Temporal and lateral electron pulse compression by a compact spherical electrostatic capacitor

• We propose a new method for spatial and temporal compression of ultrafast electron pulses.
• Compact in-line construction is based on the idea of the spherical electrostatic capacitor (α-SDA).
• It is free of chromatic, geometrical and temporal aberrations after 2π deflection.
• Contrary to other methods it enables time reversal of the pulse with static electric fields only.
• Spatial and temporal focus can be independently fine-adjusted at the target position.

A novel solution for high intensity electron pulse compression in both space and time is proposed in this paper.
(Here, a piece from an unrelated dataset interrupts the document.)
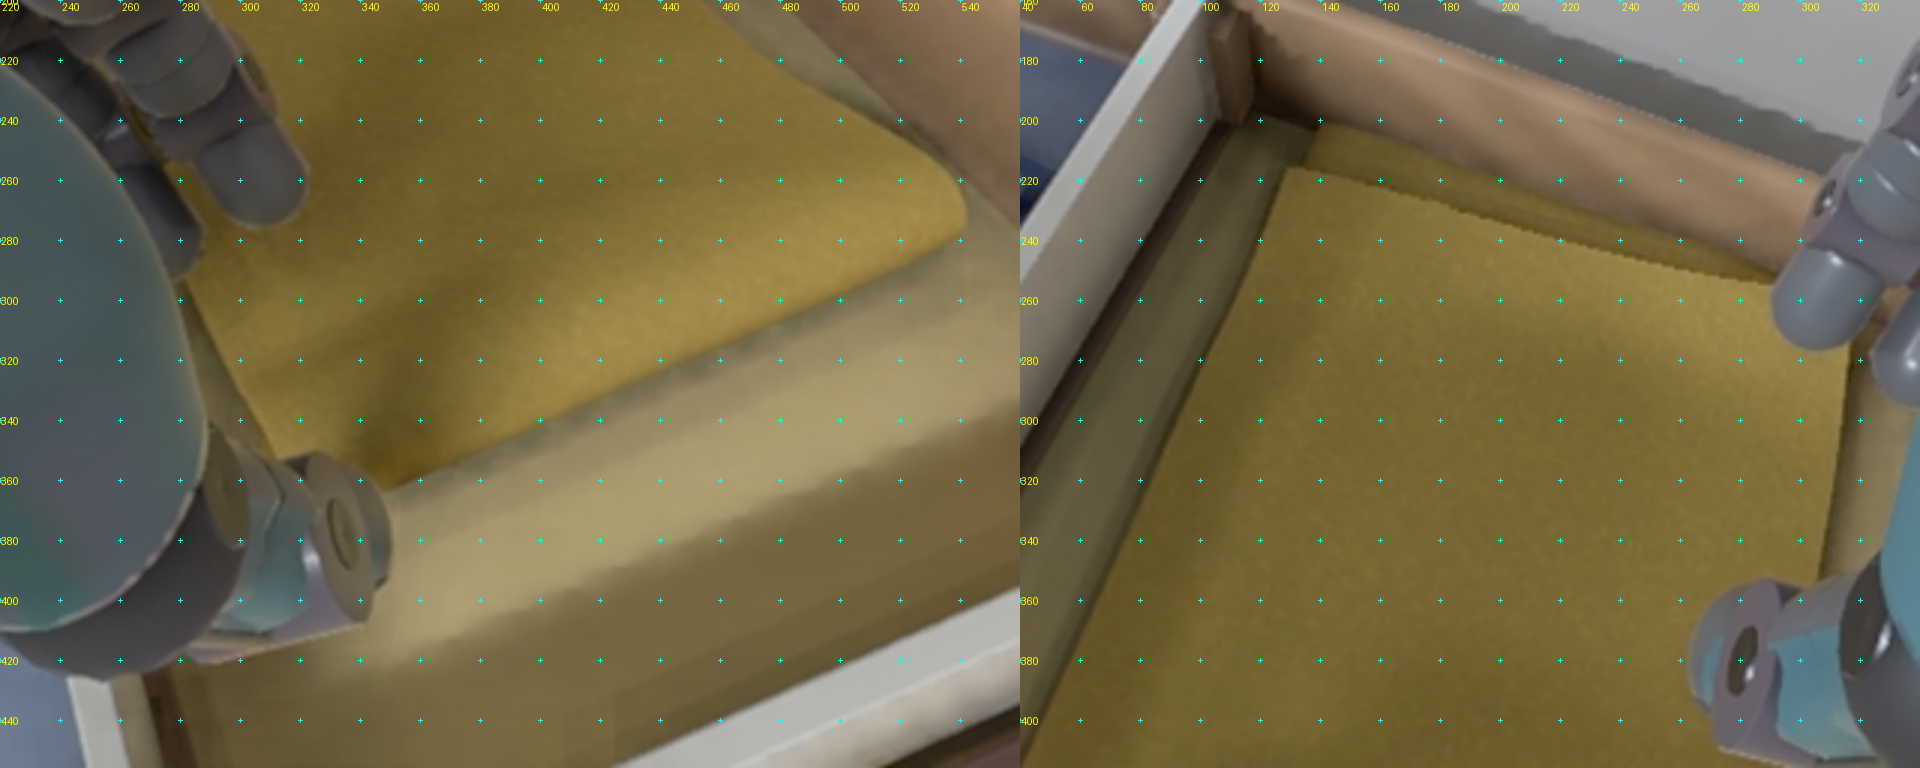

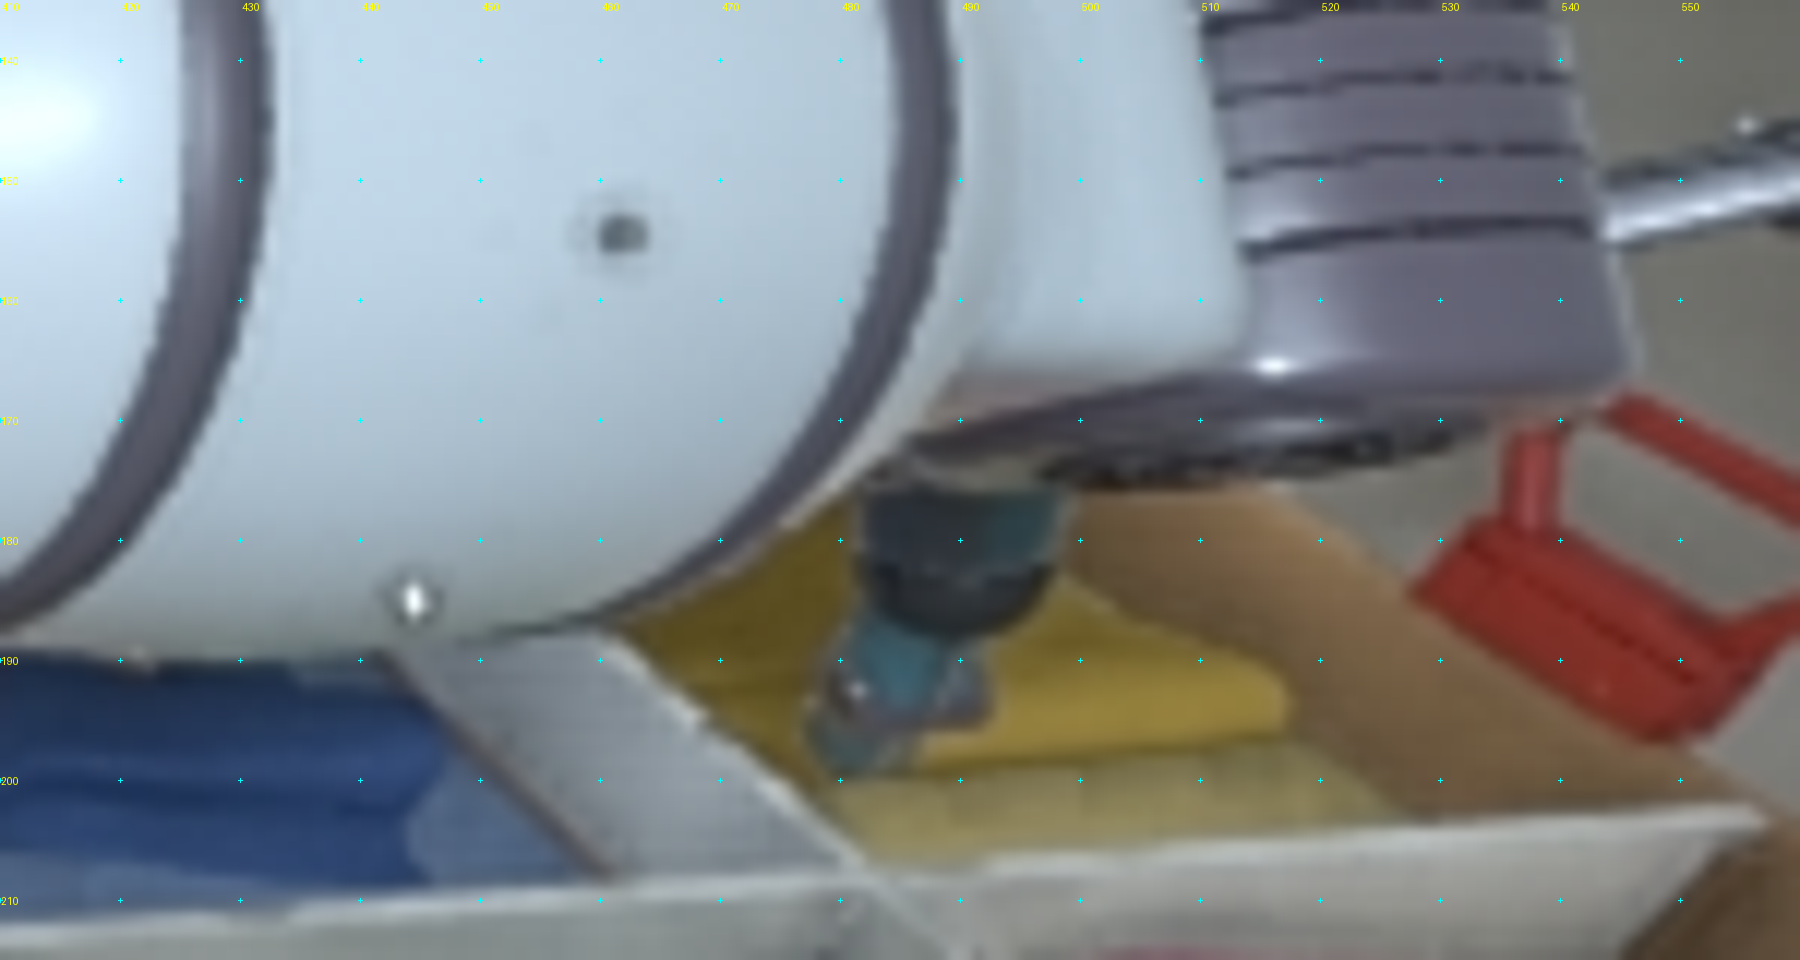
Based on the unique properties of the central-force electrostatic field of a spherical electrostatic capacitor, the newly developed α-Spherical Deflector Analyzer (α-SDA) with 2π total deflection is utilized for the practical realization of femtosecond electron pulse compression. The mirror symmetry of the system at π deflection causes not only the cancellation of the geometrical and chromatic aberrations at 2π, but also leads to aberration-free time reversal of the electron pulse in the exit plane. As a consequence, the time-divergent electrons at the input are transformed to a time-convergent pulse at the output. In the symmetric case with the first time compression exactly at π, the shortest electron pulse behind the α-SDA analyzer is a mirror symmetric to the original electron pulse at the photocathode. It results in extremely short final electron pulses that are limited only by the duration of the laser pulse, the emittance of the electron bunch, and by imperfections of the real system.